Let's solve the problem step by step.

Problem Recap:

• A triangular metal lamina expands such that the base length is always three times its height.
• The rate of increase of its area is $\frac{dA}{dt} = 0.27 \, \text{cm}^2/\text{sec}$.
• We are to find the rate of change of its height, $\frac{dh}{dt}$, when the height $h = 9 \, \text{cm}$.

Given:

• Base length $b = 3h$ (since base is three times the height).
• Area of the triangle $A = \frac{1}{2} \times \text{base} \times \text{height} = \frac{1}{2} \times 3h \times h = \frac{3}{2} h^2$.
• Rate of increase of area $\frac{dA}{dt} = 0.27 \, \text{cm}^2/\text{sec}$.

Step-by-Step Solution:

1. Express the area in terms of height: $A = \frac{3}{2} h^2$

2. Differentiate the area $A$ with respect to time $t$: $\frac{dA}{dt} = \frac{d}{dt} \left(\frac{3}{2} h^2 \right)$ Using the chain rule: $\frac{dA}{dt} = \frac{3}{2} \times 2h \times \frac{dh}{dt} = 3h \frac{dh}{dt}$

3. Substitute the given values: We know $\frac{dA}{dt} = 0.27 \, \text{cm}^2/\text{sec}$ and $h = 9 \, \text{cm}$. Substitute these values into the differentiated equation: $0.27 = 3 \times 9 \times \frac{dh}{dt}$

4. Solve for $\frac{dh}{dt}$: $0.27 = 27 \times \frac{dh}{dt}$ $\frac{dh}{dt} = \frac{0.27}{27} = 0.01 \, \text{cm/sec}$

Final Answer:

The rate of change of the height when the height is 9 cm is $\frac{dh}{dt} = 0.01 \, \text{cm/sec}$.

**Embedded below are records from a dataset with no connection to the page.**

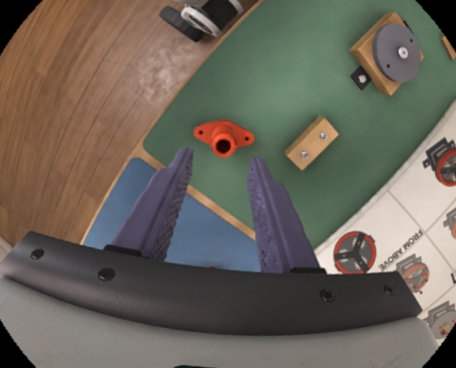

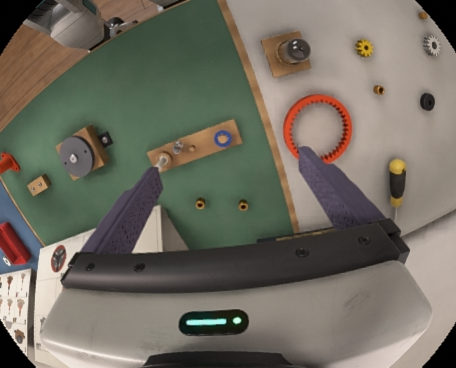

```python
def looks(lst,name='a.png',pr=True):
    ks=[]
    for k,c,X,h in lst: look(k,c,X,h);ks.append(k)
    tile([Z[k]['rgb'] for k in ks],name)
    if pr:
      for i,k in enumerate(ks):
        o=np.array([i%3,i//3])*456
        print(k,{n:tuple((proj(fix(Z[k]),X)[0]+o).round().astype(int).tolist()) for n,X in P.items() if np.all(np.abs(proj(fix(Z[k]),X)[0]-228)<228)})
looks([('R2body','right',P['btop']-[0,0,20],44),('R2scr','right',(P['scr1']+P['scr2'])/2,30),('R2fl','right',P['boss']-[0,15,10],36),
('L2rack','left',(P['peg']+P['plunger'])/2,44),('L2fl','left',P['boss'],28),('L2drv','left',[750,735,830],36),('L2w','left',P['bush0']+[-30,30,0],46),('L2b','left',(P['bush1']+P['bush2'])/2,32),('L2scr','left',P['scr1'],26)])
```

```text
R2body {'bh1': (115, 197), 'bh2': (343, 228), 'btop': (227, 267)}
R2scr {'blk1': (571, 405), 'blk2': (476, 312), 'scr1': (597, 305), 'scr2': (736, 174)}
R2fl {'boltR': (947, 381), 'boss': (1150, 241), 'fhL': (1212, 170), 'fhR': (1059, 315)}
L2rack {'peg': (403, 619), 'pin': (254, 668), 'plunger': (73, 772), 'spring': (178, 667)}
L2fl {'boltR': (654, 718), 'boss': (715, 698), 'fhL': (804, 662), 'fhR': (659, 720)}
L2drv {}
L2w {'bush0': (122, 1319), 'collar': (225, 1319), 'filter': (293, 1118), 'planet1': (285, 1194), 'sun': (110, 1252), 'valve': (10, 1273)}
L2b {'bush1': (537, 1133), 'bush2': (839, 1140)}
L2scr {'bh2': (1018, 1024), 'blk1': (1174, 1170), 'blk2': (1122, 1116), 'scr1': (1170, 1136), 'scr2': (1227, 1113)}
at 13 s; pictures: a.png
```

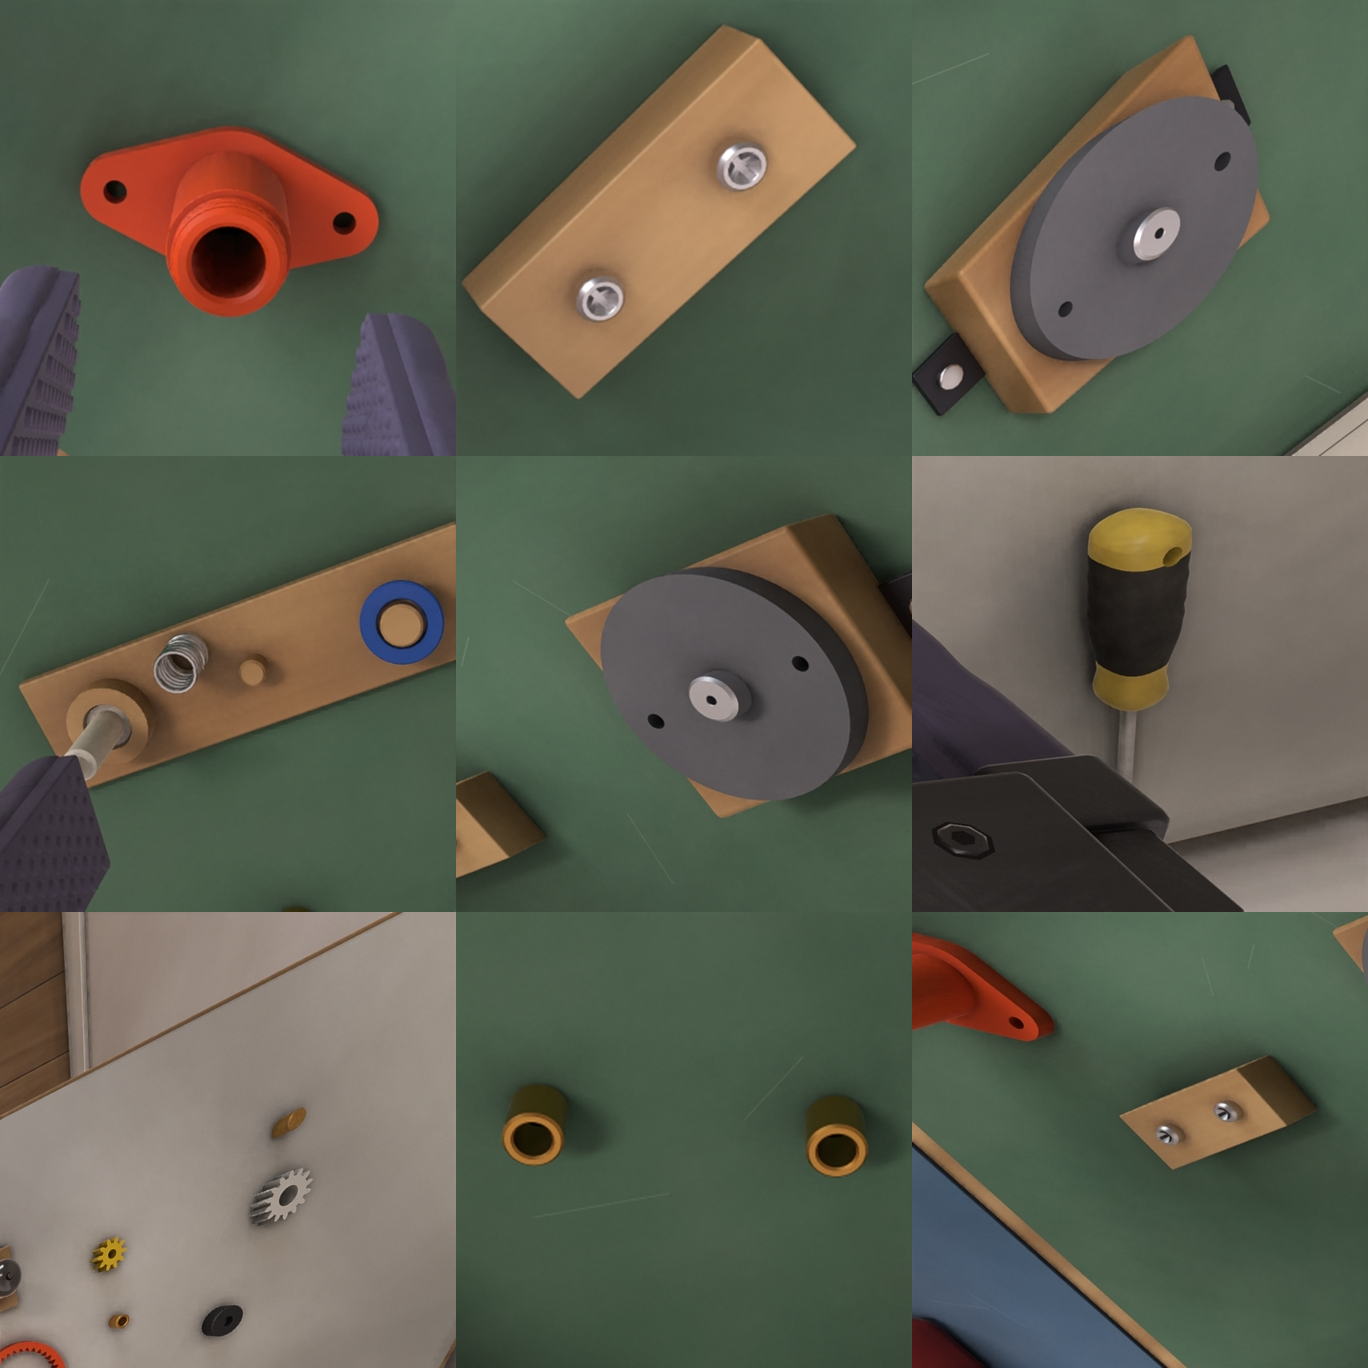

Would you like more details or have any questions? Here are 5 related questions you might find interesting:

1. How would the solution change if the base was twice the height instead of three times?
2. What if the rate of area change were different, say $0.5 \, \text{cm}^2/\text{sec}$?
3. How does this problem relate to real-world applications like material expansion?
4. What is the significance of the chain rule in this problem?
5. How could you extend this problem to find the rate of change of the base length?

Tip: Understanding how to apply the chain rule is crucial in solving problems involving rates of change, especially when variables are interdependent.